In this section we report the results of our experiments and discuss about various representation methods we used to capture domain peculiarities. Table 2 reports the results that were obtained by the Deep Learning model fed by the Word Embedding representations and SVM and Multilayer Perceptron TF-IDF models. TF-IDF approach was a state-of-the-art method for many years before the advent of Word Embeddings for textual knowledge representation for Machine Learning algorithms. Thus, to compare our approach with two baselines that do not employ Deep Learning technologies, we decided to use TF-IDF and SVM model and TF-IDF and Multilayer Perceptron model.

As far as the comparison of Pre-trained Word2Vec and GloVe is concerned, it comes up that the latter performs better for all morbidity classes among the deep learning approaches. This indicates that GloVe Word Embeddings enable the Deep Learning model to better recognize diseases that are described within the input clinical notes with respect to the other deep learning models. This is in contrast with previous works where Word2Vec algorithm performed better for tasks of classification.

Moreover, although in literature domain-specific Word Embeddings proved to outperform pre-trained embeddings (e.g., in e-learning domain [ 6 ]), in this paper we have noticed the other way around. This happens because the dataset that we used to train the domain-specific embeddings is not big enough to allow to the algorithm to learn domain peculiarities and, hence, state-of-the-art embeddings, trained on a lot of texts, are still the best option among the deep learning methods.

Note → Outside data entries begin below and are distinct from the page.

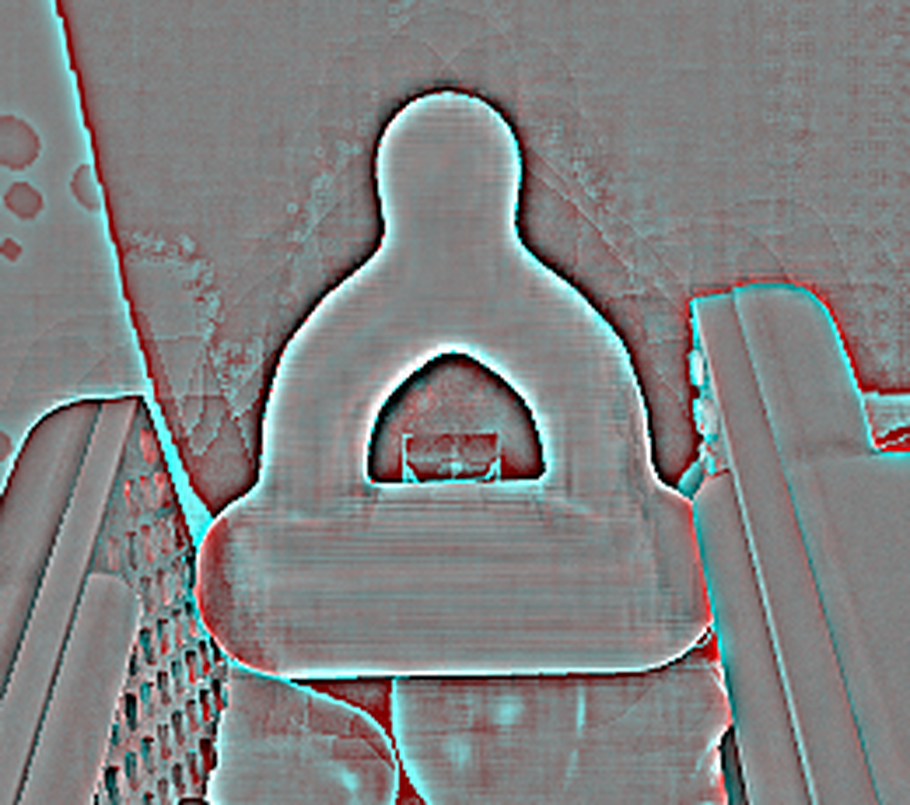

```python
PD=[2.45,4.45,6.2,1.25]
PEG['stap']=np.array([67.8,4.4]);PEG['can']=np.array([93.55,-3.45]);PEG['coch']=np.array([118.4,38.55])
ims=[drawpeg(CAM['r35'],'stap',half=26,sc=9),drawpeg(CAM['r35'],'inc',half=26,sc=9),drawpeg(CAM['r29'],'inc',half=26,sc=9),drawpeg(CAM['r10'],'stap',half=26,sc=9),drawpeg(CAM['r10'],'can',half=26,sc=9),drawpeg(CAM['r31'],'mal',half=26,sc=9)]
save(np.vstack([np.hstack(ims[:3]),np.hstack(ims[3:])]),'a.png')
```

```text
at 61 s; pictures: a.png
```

From the results presented in Table 2, it turns out that both the baselines beat all the deep learning approaches. Reason of that lies behind specific features that appear alone for categories. When this happens the classical machine learning algorithms are able to perform the classification with very high precision thanks to way the feature vector has been built using the TF-IDF technique. 9 https://keras.io/optimizers/ 10 https://scikit-learn.org/

In this paper we have investigated a Deep Learning model and employed three Word Embedding representations in order to recognize morbidity within clinical notes. The preliminary results indicate that certain features make the classification strongly biased and classical machine learning approaches are thus able to perform efficiently the classification. They are also able to outperform the Deep Learning strategies that have been adopted in combination with several word embeddings. These results suggest us the next directions we need to explore: identify the set of features for each category with the highest importance and that make thus the classification of machine learning methods using the TFIDF feature engineering strategy easy to be performed. Once we discover these features, we will include one more action in the preprocessing step in order to make the dataset less biased. We will therefore repeat the comparisons with deep learning approaches and analyse again the results of the morbidity classification. As a further future work, we would like to study other Deep Learning models that might be morbidity-oriented. One more final direction worth to explore is the collection and pre-processing of further data. We remind that the used dataset consists of a few samples, where each of them includes a long text made of sentences and tokens. A possible strategy to employ would be to consider the different sentences as further samples each with the same annotation or, maybe, structure the text as a graph-shape and employ graph embeddings. Finally, we would also like to make experiments with other Word Embedding representations such as Bidirectional Encoder Representations from Transformers (BERT) [ 9 ].

The research leading to these results has received funding from the EU’s Marie Curie training network PhilHumans - Personal Health Interfaces Leveraging Human-Machine Natural interactions under grant agreement 812882. Moreover, we gratefully acknowledge the support of NVIDIA Corporation with the donation of the Titan X GPU used for this research.